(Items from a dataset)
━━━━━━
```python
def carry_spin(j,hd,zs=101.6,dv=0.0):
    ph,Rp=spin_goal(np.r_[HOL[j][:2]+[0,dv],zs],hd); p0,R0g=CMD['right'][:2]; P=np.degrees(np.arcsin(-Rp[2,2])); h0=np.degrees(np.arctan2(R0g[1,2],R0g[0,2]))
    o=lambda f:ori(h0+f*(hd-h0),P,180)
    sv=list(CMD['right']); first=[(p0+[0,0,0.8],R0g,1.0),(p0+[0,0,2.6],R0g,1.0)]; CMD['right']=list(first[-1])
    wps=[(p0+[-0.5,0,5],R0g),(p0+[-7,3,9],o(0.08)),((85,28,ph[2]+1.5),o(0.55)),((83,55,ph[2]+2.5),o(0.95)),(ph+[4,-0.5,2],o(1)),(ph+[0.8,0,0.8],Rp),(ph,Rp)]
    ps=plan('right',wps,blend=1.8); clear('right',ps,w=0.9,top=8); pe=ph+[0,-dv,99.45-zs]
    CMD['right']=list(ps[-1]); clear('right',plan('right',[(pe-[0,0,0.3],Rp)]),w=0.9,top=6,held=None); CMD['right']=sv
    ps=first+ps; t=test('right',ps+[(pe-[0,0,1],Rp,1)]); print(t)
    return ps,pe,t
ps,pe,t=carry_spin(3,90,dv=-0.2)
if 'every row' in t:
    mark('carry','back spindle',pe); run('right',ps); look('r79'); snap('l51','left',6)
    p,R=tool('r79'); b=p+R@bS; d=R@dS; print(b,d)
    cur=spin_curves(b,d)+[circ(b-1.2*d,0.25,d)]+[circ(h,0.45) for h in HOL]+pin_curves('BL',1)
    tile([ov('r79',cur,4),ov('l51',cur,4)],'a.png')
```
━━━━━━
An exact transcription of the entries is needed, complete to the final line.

```python
def carry_spin(j,hd,zs=101.6,dv=0.0):
    ph,Rp=spin_goal(np.r_[HOL[j][:2]+[0,dv],zs],hd); p0,R0g=CMD['right'][:2]; P=np.degrees(np.arcsin(-Rp[2,2])); h0=np.degrees(np.arctan2(R0g[1,2],R0g[0,2]))
    o=lambda f:ori(h0+f*(hd-h0),P,180)
    sv=list(CMD['right']); first=[(p0+[0,0,0.8],R0g,1.0),(p0+[0,0,2.6],R0g,1.0)]; CMD['right']=list(first[-1])
    wps=[(p0+[-0.5,0,5],R0g),(p0+[-7,3,9],o(0.08)),((85,28,ph[2]+1.5),o(0.55)),((83,55,ph[2]+2.5),o(0.95)),(ph+[4,-0.5,2],o(1)),(ph+[0.8,0,0.8],Rp),(ph,Rp)]
    ps=plan('right',wps,blend=1.8); clear('right',ps,w=0.9,top=8); pe=ph+[0,-dv,99.45-zs]
    CMD['right']=list(ps[-1]); clear('right',plan('right',[(pe-[0,0,0.3],Rp)]),w=0.9,top=6,held=None); CMD['right']=sv
    ps=first+ps; t=test('right',ps+[(pe-[0,0,1],Rp,1)]); print(t)
    return ps,pe,t
ps,pe,t=carry_spin(3,90,dv=-0.2)
if 'every row' in t:
    mark('carry','back spindle',pe); run('right',ps); look('r79'); snap('l51','left',6)
    p,R=tool('r79'); b=p+R@bS; d=R@dS; print(b,d)
    cur=spin_curves(b,d)+[circ(b-1.2*d,0.25,d)]+[circ(h,0.45) for h in HOL]+pin_curves('BL',1)
    tile([ov('r79',cur,4),ov('l51',cur,4)],'a.png')
```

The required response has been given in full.